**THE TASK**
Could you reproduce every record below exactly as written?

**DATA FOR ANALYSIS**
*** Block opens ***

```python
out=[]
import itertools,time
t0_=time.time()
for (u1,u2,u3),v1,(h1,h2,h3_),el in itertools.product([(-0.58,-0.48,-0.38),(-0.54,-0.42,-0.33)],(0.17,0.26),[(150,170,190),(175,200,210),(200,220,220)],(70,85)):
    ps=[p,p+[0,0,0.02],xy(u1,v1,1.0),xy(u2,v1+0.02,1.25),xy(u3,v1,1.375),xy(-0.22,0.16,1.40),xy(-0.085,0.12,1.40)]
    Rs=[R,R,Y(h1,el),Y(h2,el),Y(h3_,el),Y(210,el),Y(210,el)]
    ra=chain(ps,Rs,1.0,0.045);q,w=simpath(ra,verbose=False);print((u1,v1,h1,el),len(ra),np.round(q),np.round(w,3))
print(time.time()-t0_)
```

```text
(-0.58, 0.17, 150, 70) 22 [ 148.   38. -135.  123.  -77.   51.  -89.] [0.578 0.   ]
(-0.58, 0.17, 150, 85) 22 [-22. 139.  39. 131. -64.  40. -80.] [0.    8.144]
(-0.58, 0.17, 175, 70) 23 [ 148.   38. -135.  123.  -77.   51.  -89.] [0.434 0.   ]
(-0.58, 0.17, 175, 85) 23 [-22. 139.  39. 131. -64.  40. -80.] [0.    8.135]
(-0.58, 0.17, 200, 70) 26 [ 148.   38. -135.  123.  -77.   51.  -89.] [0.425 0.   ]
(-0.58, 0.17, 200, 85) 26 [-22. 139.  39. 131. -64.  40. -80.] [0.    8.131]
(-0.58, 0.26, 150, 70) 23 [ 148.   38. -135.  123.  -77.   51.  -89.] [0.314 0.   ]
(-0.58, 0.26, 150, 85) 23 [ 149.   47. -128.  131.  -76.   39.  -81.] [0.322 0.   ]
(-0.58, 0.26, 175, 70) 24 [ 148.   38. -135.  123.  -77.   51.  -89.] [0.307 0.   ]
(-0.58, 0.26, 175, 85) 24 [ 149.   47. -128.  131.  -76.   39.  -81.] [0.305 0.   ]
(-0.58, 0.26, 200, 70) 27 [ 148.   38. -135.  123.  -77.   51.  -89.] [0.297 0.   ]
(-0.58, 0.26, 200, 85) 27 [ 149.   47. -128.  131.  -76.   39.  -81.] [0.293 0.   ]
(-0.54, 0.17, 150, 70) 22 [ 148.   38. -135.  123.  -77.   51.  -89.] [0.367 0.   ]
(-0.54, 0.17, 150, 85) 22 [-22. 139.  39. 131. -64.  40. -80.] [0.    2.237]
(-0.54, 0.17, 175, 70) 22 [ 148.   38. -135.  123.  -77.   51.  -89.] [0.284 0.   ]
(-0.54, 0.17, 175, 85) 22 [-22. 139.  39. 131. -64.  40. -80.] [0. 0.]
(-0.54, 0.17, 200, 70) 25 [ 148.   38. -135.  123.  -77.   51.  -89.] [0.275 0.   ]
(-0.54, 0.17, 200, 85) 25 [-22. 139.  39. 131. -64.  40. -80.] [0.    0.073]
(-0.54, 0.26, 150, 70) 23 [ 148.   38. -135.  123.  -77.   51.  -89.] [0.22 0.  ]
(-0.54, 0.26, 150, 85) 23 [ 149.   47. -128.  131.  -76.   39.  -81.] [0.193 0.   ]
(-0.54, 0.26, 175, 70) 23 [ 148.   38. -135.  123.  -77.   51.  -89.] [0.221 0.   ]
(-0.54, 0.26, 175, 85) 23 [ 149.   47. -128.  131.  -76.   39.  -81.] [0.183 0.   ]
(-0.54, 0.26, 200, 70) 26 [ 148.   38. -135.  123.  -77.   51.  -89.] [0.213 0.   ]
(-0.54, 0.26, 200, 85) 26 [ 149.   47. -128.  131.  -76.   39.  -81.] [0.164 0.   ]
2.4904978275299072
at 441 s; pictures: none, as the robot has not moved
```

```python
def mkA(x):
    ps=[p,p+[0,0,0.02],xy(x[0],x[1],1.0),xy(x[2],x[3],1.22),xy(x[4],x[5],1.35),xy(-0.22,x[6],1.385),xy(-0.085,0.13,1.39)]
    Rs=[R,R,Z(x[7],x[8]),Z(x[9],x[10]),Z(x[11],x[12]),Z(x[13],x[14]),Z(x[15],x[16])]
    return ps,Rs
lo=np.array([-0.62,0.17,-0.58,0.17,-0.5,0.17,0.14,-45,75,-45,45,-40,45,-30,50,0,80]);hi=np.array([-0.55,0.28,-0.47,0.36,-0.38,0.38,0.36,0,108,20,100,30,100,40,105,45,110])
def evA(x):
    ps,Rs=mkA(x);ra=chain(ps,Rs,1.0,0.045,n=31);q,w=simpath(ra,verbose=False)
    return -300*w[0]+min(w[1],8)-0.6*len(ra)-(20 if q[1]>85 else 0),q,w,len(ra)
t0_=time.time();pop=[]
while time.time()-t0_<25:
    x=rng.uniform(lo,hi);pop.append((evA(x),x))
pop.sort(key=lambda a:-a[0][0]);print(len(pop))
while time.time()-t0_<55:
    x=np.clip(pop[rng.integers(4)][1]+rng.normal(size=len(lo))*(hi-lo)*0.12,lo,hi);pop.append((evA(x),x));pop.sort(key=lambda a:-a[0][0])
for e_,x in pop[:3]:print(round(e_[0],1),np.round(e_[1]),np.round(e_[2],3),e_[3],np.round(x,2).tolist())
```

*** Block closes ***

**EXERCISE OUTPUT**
```python
out=[]
import itertools,time
t0_=time.time()
for (u1,u2,u3),v1,(h1,h2,h3_),el in itertools.product([(-0.58,-0.48,-0.38),(-0.54,-0.42,-0.33)],(0.17,0.26),[(150,170,190),(175,200,210),(200,220,220)],(70,85)):
    ps=[p,p+[0,0,0.02],xy(u1,v1,1.0),xy(u2,v1+0.02,1.25),xy(u3,v1,1.375),xy(-0.22,0.16,1.40),xy(-0.085,0.12,1.40)]
    Rs=[R,R,Y(h1,el),Y(h2,el),Y(h3_,el),Y(210,el),Y(210,el)]
    ra=chain(ps,Rs,1.0,0.045);q,w=simpath(ra,verbose=False);print((u1,v1,h1,el),len(ra),np.round(q),np.round(w,3))
print(time.time()-t0_)
```

```text
(-0.58, 0.17, 150, 70) 22 [ 148.   38. -135.  123.  -77.   51.  -89.] [0.578 0.   ]
(-0.58, 0.17, 150, 85) 22 [-22. 139.  39. 131. -64.  40. -80.] [0.    8.144]
(-0.58, 0.17, 175, 70) 23 [ 148.   38. -135.  123.  -77.   51.  -89.] [0.434 0.   ]
(-0.58, 0.17, 175, 85) 23 [-22. 139.  39. 131. -64.  40. -80.] [0.    8.135]
(-0.58, 0.17, 200, 70) 26 [ 148.   38. -135.  123.  -77.   51.  -89.] [0.425 0.   ]
(-0.58, 0.17, 200, 85) 26 [-22. 139.  39. 131. -64.  40. -80.] [0.    8.131]
(-0.58, 0.26, 150, 70) 23 [ 148.   38. -135.  123.  -77.   51.  -89.] [0.314 0.   ]
(-0.58, 0.26, 150, 85) 23 [ 149.   47. -128.  131.  -76.   39.  -81.] [0.322 0.   ]
(-0.58, 0.26, 175, 70) 24 [ 148.   38. -135.  123.  -77.   51.  -89.] [0.307 0.   ]
(-0.58, 0.26, 175, 85) 24 [ 149.   47. -128.  131.  -76.   39.  -81.] [0.305 0.   ]
(-0.58, 0.26, 200, 70) 27 [ 148.   38. -135.  123.  -77.   51.  -89.] [0.297 0.   ]
(-0.58, 0.26, 200, 85) 27 [ 149.   47. -128.  131.  -76.   39.  -81.] [0.293 0.   ]
(-0.54, 0.17, 150, 70) 22 [ 148.   38. -135.  123.  -77.   51.  -89.] [0.367 0.   ]
(-0.54, 0.17, 150, 85) 22 [-22. 139.  39. 131. -64.  40. -80.] [0.    2.237]
(-0.54, 0.17, 175, 70) 22 [ 148.   38. -135.  123.  -77.   51.  -89.] [0.284 0.   ]
(-0.54, 0.17, 175, 85) 22 [-22. 139.  39. 131. -64.  40. -80.] [0. 0.]
(-0.54, 0.17, 200, 70) 25 [ 148.   38. -135.  123.  -77.   51.  -89.] [0.275 0.   ]
(-0.54, 0.17, 200, 85) 25 [-22. 139.  39. 131. -64.  40. -80.] [0.    0.073]
(-0.54, 0.26, 150, 70) 23 [ 148.   38. -135.  123.  -77.   51.  -89.] [0.22 0.  ]
(-0.54, 0.26, 150, 85) 23 [ 149.   47. -128.  131.  -76.   39.  -81.] [0.193 0.   ]
(-0.54, 0.26, 175, 70) 23 [ 148.   38. -135.  123.  -77.   51.  -89.] [0.221 0.   ]
(-0.54, 0.26, 175, 85) 23 [ 149.   47. -128.  131.  -76.   39.  -81.] [0.183 0.   ]
(-0.54, 0.26, 200, 70) 26 [ 148.   38. -135.  123.  -77.   51.  -89.] [0.213 0.   ]
(-0.54, 0.26, 200, 85) 26 [ 149.   47. -128.  131.  -76.   39.  -81.] [0.164 0.   ]
2.4904978275299072
at 441 s; pictures: none, as the robot has not moved
```

```python
def mkA(x):
    ps=[p,p+[0,0,0.02],xy(x[0],x[1],1.0),xy(x[2],x[3],1.22),xy(x[4],x[5],1.35),xy(-0.22,x[6],1.385),xy(-0.085,0.13,1.39)]
    Rs=[R,R,Z(x[7],x[8]),Z(x[9],x[10]),Z(x[11],x[12]),Z(x[13],x[14]),Z(x[15],x[16])]
    return ps,Rs
lo=np.array([-0.62,0.17,-0.58,0.17,-0.5,0.17,0.14,-45,75,-45,45,-40,45,-30,50,0,80]);hi=np.array([-0.55,0.28,-0.47,0.36,-0.38,0.38,0.36,0,108,20,100,30,100,40,105,45,110])
def evA(x):
    ps,Rs=mkA(x);ra=chain(ps,Rs,1.0,0.045,n=31);q,w=simpath(ra,verbose=False)
    return -300*w[0]+min(w[1],8)-0.6*len(ra)-(20 if q[1]>85 else 0),q,w,len(ra)
t0_=time.time();pop=[]
while time.time()-t0_<25:
    x=rng.uniform(lo,hi);pop.append((evA(x),x))
pop.sort(key=lambda a:-a[0][0]);print(len(pop))
while time.time()-t0_<55:
    x=np.clip(pop[rng.integers(4)][1]+rng.normal(size=len(lo))*(hi-lo)*0.12,lo,hi);pop.append((evA(x),x));pop.sort(key=lambda a:-a[0][0])
for e_,x in pop[:3]:print(round(e_[0],1),np.round(e_[1]),np.round(e_[2],3),e_[3],np.round(x,2).tolist())
```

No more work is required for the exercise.